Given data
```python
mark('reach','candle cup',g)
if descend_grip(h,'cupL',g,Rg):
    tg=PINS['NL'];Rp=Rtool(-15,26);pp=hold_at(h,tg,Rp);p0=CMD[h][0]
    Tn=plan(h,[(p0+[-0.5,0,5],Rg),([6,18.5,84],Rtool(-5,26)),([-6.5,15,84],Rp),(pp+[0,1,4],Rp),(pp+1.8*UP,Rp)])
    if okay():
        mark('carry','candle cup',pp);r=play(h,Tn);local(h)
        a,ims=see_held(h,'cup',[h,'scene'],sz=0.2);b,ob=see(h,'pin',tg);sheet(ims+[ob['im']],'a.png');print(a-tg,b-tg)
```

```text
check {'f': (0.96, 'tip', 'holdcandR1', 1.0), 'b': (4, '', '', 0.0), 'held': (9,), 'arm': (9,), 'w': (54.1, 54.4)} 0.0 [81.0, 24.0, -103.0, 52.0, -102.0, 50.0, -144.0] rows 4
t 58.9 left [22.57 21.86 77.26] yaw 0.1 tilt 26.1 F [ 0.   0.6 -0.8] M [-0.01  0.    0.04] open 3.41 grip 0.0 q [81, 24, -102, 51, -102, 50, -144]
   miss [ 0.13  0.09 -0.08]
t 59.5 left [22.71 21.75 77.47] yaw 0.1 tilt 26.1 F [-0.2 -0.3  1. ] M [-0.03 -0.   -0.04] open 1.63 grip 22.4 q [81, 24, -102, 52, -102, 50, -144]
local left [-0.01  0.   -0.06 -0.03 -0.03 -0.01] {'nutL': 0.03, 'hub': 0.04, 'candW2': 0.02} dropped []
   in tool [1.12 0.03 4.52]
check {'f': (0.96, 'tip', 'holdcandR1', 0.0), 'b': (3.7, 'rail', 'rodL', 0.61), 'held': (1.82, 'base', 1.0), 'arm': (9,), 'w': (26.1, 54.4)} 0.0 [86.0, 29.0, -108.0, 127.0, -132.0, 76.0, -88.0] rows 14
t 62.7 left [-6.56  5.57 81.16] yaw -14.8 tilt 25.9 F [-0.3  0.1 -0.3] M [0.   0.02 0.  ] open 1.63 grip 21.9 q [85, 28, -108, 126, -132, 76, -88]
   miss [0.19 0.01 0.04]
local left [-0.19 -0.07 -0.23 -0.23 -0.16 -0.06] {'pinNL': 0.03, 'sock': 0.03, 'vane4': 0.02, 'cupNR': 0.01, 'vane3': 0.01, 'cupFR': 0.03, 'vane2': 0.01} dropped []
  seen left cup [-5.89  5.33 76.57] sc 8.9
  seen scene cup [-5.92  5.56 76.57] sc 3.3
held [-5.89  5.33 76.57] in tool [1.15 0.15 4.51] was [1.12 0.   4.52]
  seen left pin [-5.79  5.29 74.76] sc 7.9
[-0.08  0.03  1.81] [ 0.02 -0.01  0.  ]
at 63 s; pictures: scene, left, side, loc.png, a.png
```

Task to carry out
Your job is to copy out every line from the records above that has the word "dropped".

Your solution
local left [-0.01  0.   -0.06 -0.03 -0.03 -0.01] {'nutL': 0.03, 'hub': 0.04, 'candW2': 0.02} dropped []
local left [-0.19 -0.07 -0.23 -0.23 -0.16 -0.06] {'pinNL': 0.03, 'sock': 0.03, 'vane4': 0.02, 'cupNR': 0.01, 'vane3': 0.01, 'cupFR': 0.03, 'vane2': 0.01} dropped []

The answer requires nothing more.